Day 17: Whatever a person dares to do…
Everyone knew him as the camel man.
This was rather ironic because he was not very fond of camels. It was nothing personal. Camels themselves were OK. It was just that they were very, very slow.
John Flynn was a minister of an Australian outback parish of some 3,200,000 square kilometres (approximately 1,236,000 square miles). It took John an awfully long time to get around his parish on a camel.
Worse than this, it took sick people in his parish a long time to get to a doctor. More often than not, injured people just never made it. A simple infection, a broken limb were enough to kill people.
This isolation affected John a lot, especially when children died because help was so far away. Over the eighteen years he looked after people in the outback, John Flynn formed a brilliant, outrageous idea.
John dreamed of the service where doctors could fly to assist people in need of urgent medical assistance.
It was a simple idea. It just wasn’t practical.
In the first place he had no money.
Secondly, he would have to find the doctors, nurses and a pilot prepared to live and work in outback Australia.
Most critically, he would have to invent a cheap way for outback stations to communicate with the flying doctor service. There was no point in having a doctor in Alice Springs if the people in Birdsville couldn’t contact him.
Telegraph and radio were available but the expense of providing these services to every outback station was prohibitive. There would be no flying doctors until there was a new way to communicate.
John Flynn was not deterred by problems. He seemed to thrive on them. He was a great believer in the philosophy that “whatever a person dares to do, that he can, if he thinks long enough, wills sincerely and works hard enough.”
John put his heart, soul and back into creating the world’s first flying doctor service. He talked to anyone who would listen about his plans. He spoke to individuals, he spoke to crowds.
A lot of people dismissed him as a dreamer, a fool with no hope of succeeding.
Some people did listen. One of those was Hudson Fysh, founder of Qantas. He leased a plane to John.
Hugh McKay, inventor and founder of Harvester Farm Machinery, listened. He financially supported the Flying Doctors while he was alive and after his death via his estate.
Thousands of ordinary Aussie battlers listened to John Flynn. They donated as little as a quid (two dollars) because they were inspired by John’s brilliant idea.
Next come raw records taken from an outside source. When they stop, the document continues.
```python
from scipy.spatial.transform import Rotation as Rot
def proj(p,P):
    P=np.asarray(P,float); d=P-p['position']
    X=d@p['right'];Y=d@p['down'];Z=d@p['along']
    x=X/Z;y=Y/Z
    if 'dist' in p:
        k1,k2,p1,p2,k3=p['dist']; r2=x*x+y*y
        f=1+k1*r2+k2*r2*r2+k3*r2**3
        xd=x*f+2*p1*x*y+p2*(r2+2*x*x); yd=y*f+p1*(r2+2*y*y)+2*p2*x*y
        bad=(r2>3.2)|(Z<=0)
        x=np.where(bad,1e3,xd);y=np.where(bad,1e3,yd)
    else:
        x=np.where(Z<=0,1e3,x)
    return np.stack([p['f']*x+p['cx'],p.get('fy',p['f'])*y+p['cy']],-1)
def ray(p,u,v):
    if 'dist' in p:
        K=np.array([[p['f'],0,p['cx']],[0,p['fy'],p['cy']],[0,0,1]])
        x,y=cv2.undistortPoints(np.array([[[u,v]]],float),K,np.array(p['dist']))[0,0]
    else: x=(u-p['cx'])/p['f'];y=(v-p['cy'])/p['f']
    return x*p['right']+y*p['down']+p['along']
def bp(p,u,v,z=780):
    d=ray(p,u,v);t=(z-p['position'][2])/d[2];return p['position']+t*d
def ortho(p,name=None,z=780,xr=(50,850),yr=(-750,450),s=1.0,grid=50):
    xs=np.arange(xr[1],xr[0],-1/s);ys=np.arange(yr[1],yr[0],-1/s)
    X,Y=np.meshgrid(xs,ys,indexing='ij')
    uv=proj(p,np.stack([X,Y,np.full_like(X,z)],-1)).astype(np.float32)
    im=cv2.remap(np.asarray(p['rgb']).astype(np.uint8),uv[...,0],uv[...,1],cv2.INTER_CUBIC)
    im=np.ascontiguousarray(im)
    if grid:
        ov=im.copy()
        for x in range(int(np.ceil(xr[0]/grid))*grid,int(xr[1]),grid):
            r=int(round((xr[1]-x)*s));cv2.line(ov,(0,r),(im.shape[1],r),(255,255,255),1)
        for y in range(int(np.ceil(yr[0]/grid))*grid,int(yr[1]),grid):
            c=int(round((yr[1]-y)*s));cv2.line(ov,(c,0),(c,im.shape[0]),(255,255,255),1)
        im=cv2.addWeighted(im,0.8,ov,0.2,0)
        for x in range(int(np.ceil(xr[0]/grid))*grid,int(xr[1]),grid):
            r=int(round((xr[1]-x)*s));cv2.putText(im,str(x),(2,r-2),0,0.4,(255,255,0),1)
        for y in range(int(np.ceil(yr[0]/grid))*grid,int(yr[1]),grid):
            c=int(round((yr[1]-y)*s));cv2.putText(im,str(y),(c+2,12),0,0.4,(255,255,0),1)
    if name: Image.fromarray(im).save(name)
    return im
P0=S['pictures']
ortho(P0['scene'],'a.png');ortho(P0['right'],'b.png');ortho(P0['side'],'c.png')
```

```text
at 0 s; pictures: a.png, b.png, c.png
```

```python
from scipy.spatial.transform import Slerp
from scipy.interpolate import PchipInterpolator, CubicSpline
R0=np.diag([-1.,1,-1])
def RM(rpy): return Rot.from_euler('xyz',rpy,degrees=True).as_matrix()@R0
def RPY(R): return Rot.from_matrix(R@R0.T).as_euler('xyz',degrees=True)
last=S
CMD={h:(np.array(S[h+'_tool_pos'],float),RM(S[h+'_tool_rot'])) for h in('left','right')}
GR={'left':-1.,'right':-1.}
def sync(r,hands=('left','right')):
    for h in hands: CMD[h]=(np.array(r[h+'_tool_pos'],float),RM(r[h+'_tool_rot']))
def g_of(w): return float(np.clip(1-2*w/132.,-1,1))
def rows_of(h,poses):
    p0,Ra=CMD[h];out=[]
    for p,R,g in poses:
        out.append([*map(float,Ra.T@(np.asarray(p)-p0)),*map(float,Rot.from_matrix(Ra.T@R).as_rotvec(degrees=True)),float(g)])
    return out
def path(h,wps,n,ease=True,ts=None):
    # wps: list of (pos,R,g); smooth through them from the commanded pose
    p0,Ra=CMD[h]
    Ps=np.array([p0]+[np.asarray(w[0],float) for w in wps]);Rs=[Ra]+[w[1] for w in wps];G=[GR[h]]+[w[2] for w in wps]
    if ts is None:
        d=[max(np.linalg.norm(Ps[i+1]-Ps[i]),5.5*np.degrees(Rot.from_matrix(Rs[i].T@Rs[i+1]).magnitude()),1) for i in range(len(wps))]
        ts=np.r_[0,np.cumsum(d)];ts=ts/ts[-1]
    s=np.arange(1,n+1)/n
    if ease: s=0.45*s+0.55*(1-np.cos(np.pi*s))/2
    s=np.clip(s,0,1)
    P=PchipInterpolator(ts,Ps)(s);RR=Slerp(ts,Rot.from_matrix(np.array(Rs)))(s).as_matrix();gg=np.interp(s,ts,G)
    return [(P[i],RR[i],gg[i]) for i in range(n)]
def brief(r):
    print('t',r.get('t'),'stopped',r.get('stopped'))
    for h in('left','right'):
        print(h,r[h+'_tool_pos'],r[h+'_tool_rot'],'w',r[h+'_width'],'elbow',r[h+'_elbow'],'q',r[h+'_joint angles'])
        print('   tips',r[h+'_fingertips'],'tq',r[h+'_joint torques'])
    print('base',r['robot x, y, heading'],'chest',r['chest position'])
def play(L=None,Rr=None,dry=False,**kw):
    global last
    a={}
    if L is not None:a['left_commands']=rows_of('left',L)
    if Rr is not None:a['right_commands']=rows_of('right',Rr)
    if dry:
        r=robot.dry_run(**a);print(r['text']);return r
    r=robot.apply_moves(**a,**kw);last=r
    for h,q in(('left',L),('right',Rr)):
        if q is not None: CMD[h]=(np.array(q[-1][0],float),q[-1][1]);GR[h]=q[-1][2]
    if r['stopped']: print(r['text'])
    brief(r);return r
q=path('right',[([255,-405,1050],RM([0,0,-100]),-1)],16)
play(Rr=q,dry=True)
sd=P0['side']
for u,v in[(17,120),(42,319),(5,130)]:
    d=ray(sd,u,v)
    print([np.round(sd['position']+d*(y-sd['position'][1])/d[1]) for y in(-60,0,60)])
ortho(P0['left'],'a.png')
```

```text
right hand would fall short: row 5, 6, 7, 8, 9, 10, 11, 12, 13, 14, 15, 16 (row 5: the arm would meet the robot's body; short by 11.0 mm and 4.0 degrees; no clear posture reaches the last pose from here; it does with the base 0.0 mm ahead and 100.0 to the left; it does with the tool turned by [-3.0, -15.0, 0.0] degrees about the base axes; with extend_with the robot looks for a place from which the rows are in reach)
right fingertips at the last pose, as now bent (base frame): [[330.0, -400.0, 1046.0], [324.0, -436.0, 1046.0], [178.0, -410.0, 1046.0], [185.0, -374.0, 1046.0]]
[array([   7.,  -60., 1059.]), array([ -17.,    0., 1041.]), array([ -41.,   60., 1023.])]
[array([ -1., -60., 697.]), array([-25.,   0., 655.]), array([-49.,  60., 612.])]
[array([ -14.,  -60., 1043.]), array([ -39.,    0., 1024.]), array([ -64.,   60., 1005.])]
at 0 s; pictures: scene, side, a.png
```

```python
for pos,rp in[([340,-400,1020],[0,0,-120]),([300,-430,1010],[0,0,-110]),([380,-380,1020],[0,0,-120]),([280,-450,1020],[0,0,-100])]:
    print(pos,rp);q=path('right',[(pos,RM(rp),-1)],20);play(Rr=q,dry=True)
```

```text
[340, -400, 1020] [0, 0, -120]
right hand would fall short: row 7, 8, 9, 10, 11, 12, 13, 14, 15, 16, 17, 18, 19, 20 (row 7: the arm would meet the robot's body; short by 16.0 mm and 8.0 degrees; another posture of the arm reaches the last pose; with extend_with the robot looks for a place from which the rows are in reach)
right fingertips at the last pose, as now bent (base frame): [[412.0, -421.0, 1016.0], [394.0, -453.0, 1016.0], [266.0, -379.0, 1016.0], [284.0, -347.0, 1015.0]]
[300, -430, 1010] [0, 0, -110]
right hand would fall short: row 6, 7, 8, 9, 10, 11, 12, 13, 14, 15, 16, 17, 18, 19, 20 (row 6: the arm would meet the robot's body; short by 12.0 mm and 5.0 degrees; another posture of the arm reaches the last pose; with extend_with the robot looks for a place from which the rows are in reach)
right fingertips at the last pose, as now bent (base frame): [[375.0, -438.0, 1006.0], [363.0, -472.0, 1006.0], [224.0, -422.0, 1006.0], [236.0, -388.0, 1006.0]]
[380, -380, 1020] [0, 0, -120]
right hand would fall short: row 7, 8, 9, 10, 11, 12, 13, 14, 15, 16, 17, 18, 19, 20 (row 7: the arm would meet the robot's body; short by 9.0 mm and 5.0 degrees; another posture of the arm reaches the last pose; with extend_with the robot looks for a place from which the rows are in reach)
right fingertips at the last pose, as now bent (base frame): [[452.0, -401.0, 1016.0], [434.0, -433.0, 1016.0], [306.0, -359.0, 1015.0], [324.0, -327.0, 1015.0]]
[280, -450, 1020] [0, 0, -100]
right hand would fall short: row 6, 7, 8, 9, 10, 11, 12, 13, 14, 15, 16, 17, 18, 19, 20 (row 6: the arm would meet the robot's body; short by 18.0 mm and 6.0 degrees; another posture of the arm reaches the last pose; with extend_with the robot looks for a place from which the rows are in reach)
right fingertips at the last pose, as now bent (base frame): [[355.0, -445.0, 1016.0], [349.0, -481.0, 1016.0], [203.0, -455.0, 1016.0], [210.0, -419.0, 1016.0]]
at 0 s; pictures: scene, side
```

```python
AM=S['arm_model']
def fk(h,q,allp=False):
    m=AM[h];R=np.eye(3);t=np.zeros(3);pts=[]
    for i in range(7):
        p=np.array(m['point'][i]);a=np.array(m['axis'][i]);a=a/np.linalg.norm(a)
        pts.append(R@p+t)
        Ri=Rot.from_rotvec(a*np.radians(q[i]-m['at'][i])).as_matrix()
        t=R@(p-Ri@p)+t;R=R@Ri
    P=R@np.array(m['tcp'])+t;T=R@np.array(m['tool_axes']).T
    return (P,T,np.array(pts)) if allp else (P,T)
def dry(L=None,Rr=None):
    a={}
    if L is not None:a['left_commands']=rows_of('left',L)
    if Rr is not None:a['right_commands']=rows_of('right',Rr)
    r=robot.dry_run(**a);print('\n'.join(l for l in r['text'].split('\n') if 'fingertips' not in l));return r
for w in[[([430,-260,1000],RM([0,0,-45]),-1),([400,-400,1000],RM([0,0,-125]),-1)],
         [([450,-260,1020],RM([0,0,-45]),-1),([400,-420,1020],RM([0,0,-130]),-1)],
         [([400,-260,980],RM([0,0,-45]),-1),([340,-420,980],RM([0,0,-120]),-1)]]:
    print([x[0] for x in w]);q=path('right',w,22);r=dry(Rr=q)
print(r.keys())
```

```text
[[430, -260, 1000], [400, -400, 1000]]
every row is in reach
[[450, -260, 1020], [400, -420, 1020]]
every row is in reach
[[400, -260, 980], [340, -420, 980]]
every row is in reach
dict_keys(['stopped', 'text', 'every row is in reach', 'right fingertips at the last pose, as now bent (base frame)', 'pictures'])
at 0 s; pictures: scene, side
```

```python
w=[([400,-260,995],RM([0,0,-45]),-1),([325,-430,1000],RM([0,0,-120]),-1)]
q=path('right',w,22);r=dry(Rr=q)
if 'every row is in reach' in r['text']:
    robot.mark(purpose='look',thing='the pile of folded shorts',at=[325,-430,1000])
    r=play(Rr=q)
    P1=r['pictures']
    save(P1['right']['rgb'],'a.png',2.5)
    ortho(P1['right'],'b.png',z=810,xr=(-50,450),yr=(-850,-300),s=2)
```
John’s enthusiasm rubbed off on Arthur Traeger, a young electrical engineer. Arthur experimented for years trying to find a cheap, easy way for outback stations to communicate across large distances.
He eventually came up with a wheel-less bike. This was a pedal transceiver that allowed people to generate power, sending and receiving morse code. It was an ingenious, cheap solution!
John Flynn was pre-eminent at solving difficult problems. He was never cowered by them. He never ducked, weaved or retreated. He felt that a tough problem stretched a person. He welcomed problems because the tussle made him all the stronger.
John Flynn, the camel man, had a simple prayer. “It is better”, he said, “not to pray for tasks equal to your powers. Instead, pray for powers equal to your task.